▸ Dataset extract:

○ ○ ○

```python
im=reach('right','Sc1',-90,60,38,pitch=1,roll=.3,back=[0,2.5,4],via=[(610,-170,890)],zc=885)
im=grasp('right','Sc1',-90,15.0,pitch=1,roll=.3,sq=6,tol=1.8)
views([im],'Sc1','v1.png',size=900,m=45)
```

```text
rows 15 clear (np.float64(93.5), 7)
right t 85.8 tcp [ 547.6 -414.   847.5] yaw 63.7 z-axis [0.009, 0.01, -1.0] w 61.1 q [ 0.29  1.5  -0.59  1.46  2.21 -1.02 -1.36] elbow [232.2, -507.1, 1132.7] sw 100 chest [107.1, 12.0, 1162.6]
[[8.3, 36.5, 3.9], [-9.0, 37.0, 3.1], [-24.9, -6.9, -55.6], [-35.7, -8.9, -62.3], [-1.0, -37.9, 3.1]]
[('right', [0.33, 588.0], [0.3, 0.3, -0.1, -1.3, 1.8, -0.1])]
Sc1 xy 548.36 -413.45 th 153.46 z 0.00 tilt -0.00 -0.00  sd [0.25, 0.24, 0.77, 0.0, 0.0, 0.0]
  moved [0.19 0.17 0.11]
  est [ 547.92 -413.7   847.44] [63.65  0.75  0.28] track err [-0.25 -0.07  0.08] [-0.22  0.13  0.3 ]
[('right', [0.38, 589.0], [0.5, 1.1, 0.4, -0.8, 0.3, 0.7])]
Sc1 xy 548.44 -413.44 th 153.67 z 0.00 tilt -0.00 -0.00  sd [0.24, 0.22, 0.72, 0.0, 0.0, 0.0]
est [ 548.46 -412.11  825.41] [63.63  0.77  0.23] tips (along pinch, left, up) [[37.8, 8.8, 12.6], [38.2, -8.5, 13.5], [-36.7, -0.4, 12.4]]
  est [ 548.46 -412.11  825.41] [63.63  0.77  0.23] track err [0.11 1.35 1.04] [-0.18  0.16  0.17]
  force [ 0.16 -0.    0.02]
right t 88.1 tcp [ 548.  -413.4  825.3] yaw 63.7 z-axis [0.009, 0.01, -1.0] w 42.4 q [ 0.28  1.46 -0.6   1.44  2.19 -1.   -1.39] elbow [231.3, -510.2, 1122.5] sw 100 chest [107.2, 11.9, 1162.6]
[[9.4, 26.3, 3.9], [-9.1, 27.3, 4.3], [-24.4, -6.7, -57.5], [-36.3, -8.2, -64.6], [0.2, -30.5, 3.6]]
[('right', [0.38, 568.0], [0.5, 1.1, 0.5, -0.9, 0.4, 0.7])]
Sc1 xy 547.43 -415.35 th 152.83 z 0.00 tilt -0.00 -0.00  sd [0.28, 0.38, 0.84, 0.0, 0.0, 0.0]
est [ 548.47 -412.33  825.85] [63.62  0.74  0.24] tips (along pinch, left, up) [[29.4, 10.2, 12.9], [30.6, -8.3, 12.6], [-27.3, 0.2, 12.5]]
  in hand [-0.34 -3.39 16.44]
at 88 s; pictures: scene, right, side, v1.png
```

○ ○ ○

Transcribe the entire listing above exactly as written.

```python
im=reach('right','Sc1',-90,60,38,pitch=1,roll=.3,back=[0,2.5,4],via=[(610,-170,890)],zc=885)
im=grasp('right','Sc1',-90,15.0,pitch=1,roll=.3,sq=6,tol=1.8)
views([im],'Sc1','v1.png',size=900,m=45)
```

```text
rows 15 clear (np.float64(93.5), 7)
right t 85.8 tcp [ 547.6 -414.   847.5] yaw 63.7 z-axis [0.009, 0.01, -1.0] w 61.1 q [ 0.29  1.5  -0.59  1.46  2.21 -1.02 -1.36] elbow [232.2, -507.1, 1132.7] sw 100 chest [107.1, 12.0, 1162.6]
[[8.3, 36.5, 3.9], [-9.0, 37.0, 3.1], [-24.9, -6.9, -55.6], [-35.7, -8.9, -62.3], [-1.0, -37.9, 3.1]]
[('right', [0.33, 588.0], [0.3, 0.3, -0.1, -1.3, 1.8, -0.1])]
Sc1 xy 548.36 -413.45 th 153.46 z 0.00 tilt -0.00 -0.00  sd [0.25, 0.24, 0.77, 0.0, 0.0, 0.0]
  moved [0.19 0.17 0.11]
  est [ 547.92 -413.7   847.44] [63.65  0.75  0.28] track err [-0.25 -0.07  0.08] [-0.22  0.13  0.3 ]
[('right', [0.38, 589.0], [0.5, 1.1, 0.4, -0.8, 0.3, 0.7])]
Sc1 xy 548.44 -413.44 th 153.67 z 0.00 tilt -0.00 -0.00  sd [0.24, 0.22, 0.72, 0.0, 0.0, 0.0]
est [ 548.46 -412.11  825.41] [63.63  0.77  0.23] tips (along pinch, left, up) [[37.8, 8.8, 12.6], [38.2, -8.5, 13.5], [-36.7, -0.4, 12.4]]
  est [ 548.46 -412.11  825.41] [63.63  0.77  0.23] track err [0.11 1.35 1.04] [-0.18  0.16  0.17]
  force [ 0.16 -0.    0.02]
right t 88.1 tcp [ 548.  -413.4  825.3] yaw 63.7 z-axis [0.009, 0.01, -1.0] w 42.4 q [ 0.28  1.46 -0.6   1.44  2.19 -1.   -1.39] elbow [231.3, -510.2, 1122.5] sw 100 chest [107.2, 11.9, 1162.6]
[[9.4, 26.3, 3.9], [-9.1, 27.3, 4.3], [-24.4, -6.7, -57.5], [-36.3, -8.2, -64.6], [0.2, -30.5, 3.6]]
[('right', [0.38, 568.0], [0.5, 1.1, 0.5, -0.9, 0.4, 0.7])]
Sc1 xy 547.43 -415.35 th 152.83 z 0.00 tilt -0.00 -0.00  sd [0.28, 0.38, 0.84, 0.0, 0.0, 0.0]
est [ 548.47 -412.33  825.85] [63.62  0.74  0.24] tips (along pinch, left, up) [[29.4, 10.2, 12.9], [30.6, -8.3, 12.6], [-27.3, 0.2, 12.5]]
  in hand [-0.34 -3.39 16.44]
at 88 s; pictures: scene, right, side, v1.png
```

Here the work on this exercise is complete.